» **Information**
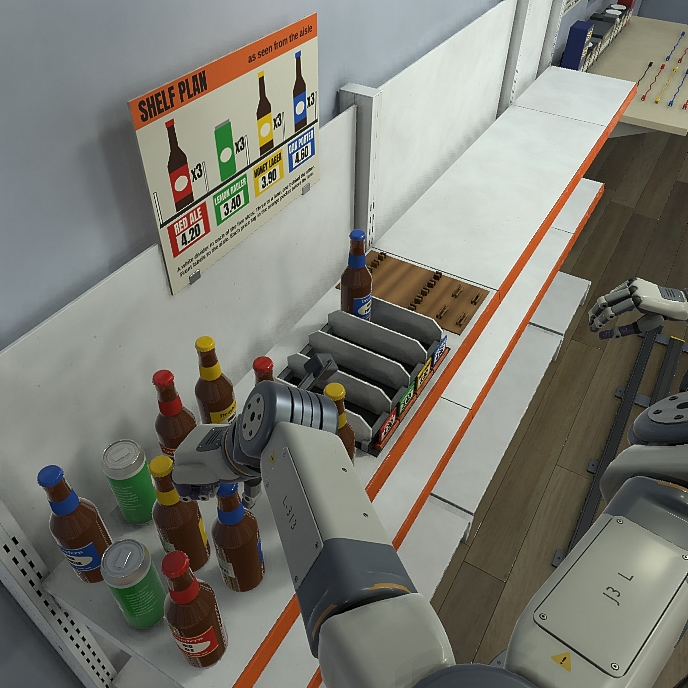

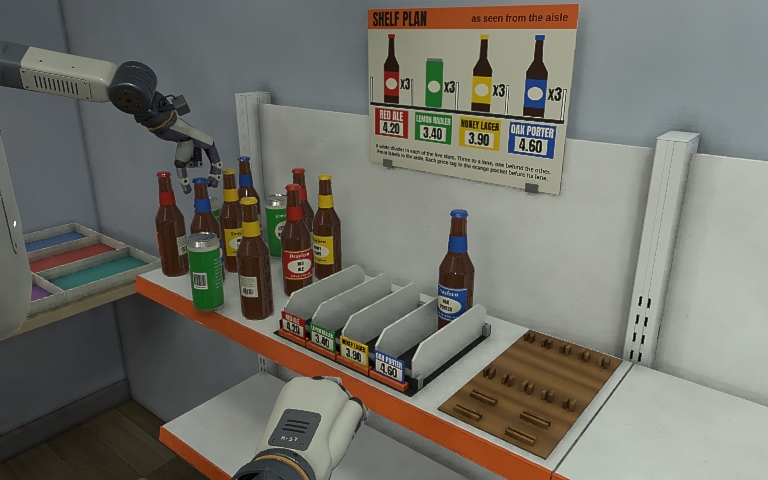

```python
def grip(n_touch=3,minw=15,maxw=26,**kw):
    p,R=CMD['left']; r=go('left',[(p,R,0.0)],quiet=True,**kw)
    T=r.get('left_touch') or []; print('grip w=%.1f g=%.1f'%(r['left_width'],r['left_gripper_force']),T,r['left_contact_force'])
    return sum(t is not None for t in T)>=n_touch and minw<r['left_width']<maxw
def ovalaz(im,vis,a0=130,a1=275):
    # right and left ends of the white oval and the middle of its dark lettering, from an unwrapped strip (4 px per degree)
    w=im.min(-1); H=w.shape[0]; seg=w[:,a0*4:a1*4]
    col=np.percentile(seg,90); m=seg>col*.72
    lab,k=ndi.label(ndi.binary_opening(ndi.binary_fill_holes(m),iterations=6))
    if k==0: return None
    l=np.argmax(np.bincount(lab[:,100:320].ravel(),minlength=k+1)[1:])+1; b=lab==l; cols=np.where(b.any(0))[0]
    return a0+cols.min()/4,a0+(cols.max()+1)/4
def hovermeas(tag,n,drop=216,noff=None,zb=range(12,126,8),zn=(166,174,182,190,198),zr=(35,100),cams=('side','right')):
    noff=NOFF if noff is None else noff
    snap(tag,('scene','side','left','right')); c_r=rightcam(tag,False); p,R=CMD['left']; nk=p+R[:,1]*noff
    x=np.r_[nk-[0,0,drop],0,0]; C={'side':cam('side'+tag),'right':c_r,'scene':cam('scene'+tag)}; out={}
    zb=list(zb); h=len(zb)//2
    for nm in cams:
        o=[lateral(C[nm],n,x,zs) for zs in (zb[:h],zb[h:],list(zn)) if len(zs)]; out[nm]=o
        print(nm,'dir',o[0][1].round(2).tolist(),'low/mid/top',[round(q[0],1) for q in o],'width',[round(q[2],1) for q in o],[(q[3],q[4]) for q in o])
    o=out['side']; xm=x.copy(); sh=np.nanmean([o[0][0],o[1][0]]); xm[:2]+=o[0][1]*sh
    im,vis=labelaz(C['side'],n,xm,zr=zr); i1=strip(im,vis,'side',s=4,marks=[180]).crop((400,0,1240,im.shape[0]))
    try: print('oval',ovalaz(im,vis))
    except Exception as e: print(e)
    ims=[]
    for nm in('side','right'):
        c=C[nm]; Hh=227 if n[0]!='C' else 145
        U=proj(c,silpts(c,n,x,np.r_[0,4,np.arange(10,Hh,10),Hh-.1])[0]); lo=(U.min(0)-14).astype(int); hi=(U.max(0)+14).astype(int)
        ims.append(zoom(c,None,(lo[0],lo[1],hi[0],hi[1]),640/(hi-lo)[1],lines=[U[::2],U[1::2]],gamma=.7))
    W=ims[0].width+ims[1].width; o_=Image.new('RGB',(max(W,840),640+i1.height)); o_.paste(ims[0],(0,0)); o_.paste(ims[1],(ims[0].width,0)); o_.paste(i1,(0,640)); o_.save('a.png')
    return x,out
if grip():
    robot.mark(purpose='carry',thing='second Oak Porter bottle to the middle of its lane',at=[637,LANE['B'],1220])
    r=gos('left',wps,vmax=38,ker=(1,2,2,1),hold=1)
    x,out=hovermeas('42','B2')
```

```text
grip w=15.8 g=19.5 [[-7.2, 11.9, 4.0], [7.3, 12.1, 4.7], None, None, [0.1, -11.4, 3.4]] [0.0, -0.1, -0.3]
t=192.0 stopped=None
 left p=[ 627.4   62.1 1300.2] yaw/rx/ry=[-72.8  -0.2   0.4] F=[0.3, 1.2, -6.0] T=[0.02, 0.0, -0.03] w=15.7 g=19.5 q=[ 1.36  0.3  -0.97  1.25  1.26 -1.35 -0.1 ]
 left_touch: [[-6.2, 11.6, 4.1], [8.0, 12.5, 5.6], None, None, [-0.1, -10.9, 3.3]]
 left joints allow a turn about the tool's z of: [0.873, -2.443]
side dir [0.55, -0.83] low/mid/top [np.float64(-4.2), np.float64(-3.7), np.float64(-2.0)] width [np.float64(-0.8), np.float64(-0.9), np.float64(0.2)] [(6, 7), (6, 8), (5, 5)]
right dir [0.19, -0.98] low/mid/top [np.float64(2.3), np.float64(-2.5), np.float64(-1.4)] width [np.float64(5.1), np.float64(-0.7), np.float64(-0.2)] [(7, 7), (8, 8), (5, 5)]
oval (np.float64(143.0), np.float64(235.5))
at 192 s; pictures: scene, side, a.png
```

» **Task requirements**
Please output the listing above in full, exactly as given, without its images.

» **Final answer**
```python
def grip(n_touch=3,minw=15,maxw=26,**kw):
    p,R=CMD['left']; r=go('left',[(p,R,0.0)],quiet=True,**kw)
    T=r.get('left_touch') or []; print('grip w=%.1f g=%.1f'%(r['left_width'],r['left_gripper_force']),T,r['left_contact_force'])
    return sum(t is not None for t in T)>=n_touch and minw<r['left_width']<maxw
def ovalaz(im,vis,a0=130,a1=275):
    # right and left ends of the white oval and the middle of its dark lettering, from an unwrapped strip (4 px per degree)
    w=im.min(-1); H=w.shape[0]; seg=w[:,a0*4:a1*4]
    col=np.percentile(seg,90); m=seg>col*.72
    lab,k=ndi.label(ndi.binary_opening(ndi.binary_fill_holes(m),iterations=6))
    if k==0: return None
    l=np.argmax(np.bincount(lab[:,100:320].ravel(),minlength=k+1)[1:])+1; b=lab==l; cols=np.where(b.any(0))[0]
    return a0+cols.min()/4,a0+(cols.max()+1)/4
def hovermeas(tag,n,drop=216,noff=None,zb=range(12,126,8),zn=(166,174,182,190,198),zr=(35,100),cams=('side','right')):
    noff=NOFF if noff is None else noff
    snap(tag,('scene','side','left','right')); c_r=rightcam(tag,False); p,R=CMD['left']; nk=p+R[:,1]*noff
    x=np.r_[nk-[0,0,drop],0,0]; C={'side':cam('side'+tag),'right':c_r,'scene':cam('scene'+tag)}; out={}
    zb=list(zb); h=len(zb)//2
    for nm in cams:
        o=[lateral(C[nm],n,x,zs) for zs in (zb[:h],zb[h:],list(zn)) if len(zs)]; out[nm]=o
        print(nm,'dir',o[0][1].round(2).tolist(),'low/mid/top',[round(q[0],1) for q in o],'width',[round(q[2],1) for q in o],[(q[3],q[4]) for q in o])
    o=out['side']; xm=x.copy(); sh=np.nanmean([o[0][0],o[1][0]]); xm[:2]+=o[0][1]*sh
    im,vis=labelaz(C['side'],n,xm,zr=zr); i1=strip(im,vis,'side',s=4,marks=[180]).crop((400,0,1240,im.shape[0]))
    try: print('oval',ovalaz(im,vis))
    except Exception as e: print(e)
    ims=[]
    for nm in('side','right'):
        c=C[nm]; Hh=227 if n[0]!='C' else 145
        U=proj(c,silpts(c,n,x,np.r_[0,4,np.arange(10,Hh,10),Hh-.1])[0]); lo=(U.min(0)-14).astype(int); hi=(U.max(0)+14).astype(int)
        ims.append(zoom(c,None,(lo[0],lo[1],hi[0],hi[1]),640/(hi-lo)[1],lines=[U[::2],U[1::2]],gamma=.7))
    W=ims[0].width+ims[1].width; o_=Image.new('RGB',(max(W,840),640+i1.height)); o_.paste(ims[0],(0,0)); o_.paste(ims[1],(ims[0].width,0)); o_.paste(i1,(0,640)); o_.save('a.png')
    return x,out
if grip():
    robot.mark(purpose='carry',thing='second Oak Porter bottle to the middle of its lane',at=[637,LANE['B'],1220])
    r=gos('left',wps,vmax=38,ker=(1,2,2,1),hold=1)
    x,out=hovermeas('42','B2')
```

```text
grip w=15.8 g=19.5 [[-7.2, 11.9, 4.0], [7.3, 12.1, 4.7], None, None, [0.1, -11.4, 3.4]] [0.0, -0.1, -0.3]
t=192.0 stopped=None
 left p=[ 627.4   62.1 1300.2] yaw/rx/ry=[-72.8  -0.2   0.4] F=[0.3, 1.2, -6.0] T=[0.02, 0.0, -0.03] w=15.7 g=19.5 q=[ 1.36  0.3  -0.97  1.25  1.26 -1.35 -0.1 ]
 left_touch: [[-6.2, 11.6, 4.1], [8.0, 12.5, 5.6], None, None, [-0.1, -10.9, 3.3]]
 left joints allow a turn about the tool's z of: [0.873, -2.443]
side dir [0.55, -0.83] low/mid/top [np.float64(-4.2), np.float64(-3.7), np.float64(-2.0)] width [np.float64(-0.8), np.float64(-0.9), np.float64(0.2)] [(6, 7), (6, 8), (5, 5)]
right dir [0.19, -0.98] low/mid/top [np.float64(2.3), np.float64(-2.5), np.float64(-1.4)] width [np.float64(5.1), np.float64(-0.7), np.float64(-0.2)] [(7, 7), (8, 8), (5, 5)]
oval (np.float64(143.0), np.float64(235.5))
at 192 s; pictures: scene, side, a.png
```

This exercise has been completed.